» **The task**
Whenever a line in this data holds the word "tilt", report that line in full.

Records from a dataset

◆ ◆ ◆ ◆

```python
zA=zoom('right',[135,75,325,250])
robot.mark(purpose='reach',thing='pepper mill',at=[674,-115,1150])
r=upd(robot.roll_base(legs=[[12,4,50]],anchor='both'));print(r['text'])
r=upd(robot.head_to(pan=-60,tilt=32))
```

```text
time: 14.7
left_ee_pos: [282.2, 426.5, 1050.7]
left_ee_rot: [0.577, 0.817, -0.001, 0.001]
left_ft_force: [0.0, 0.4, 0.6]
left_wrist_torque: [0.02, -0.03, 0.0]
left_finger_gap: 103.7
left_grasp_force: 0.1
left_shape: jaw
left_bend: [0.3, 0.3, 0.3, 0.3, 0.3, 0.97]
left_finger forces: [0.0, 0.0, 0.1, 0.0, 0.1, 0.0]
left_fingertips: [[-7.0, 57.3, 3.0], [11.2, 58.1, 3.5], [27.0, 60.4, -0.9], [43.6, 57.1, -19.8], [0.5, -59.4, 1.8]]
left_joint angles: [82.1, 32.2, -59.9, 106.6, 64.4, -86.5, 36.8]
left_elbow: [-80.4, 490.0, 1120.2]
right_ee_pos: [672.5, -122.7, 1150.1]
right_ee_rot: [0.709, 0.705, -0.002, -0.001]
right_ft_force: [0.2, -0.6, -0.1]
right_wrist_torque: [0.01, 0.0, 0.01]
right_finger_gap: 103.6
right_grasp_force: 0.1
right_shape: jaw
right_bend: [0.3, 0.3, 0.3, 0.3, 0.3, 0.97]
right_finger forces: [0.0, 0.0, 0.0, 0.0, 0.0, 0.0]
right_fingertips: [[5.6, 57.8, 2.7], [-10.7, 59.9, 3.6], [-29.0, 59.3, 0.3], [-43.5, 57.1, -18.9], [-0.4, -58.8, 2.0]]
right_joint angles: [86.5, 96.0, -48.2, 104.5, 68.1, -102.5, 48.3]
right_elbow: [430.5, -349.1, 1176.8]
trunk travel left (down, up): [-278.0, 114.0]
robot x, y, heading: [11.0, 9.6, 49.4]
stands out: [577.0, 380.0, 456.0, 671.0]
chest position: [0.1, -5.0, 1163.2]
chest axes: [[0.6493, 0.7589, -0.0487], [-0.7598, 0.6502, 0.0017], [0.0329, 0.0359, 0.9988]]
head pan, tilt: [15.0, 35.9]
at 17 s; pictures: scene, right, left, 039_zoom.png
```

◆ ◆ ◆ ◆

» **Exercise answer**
r=upd(robot.head_to(pan=-60,tilt=32))
head pan, tilt: [15.0, 35.9]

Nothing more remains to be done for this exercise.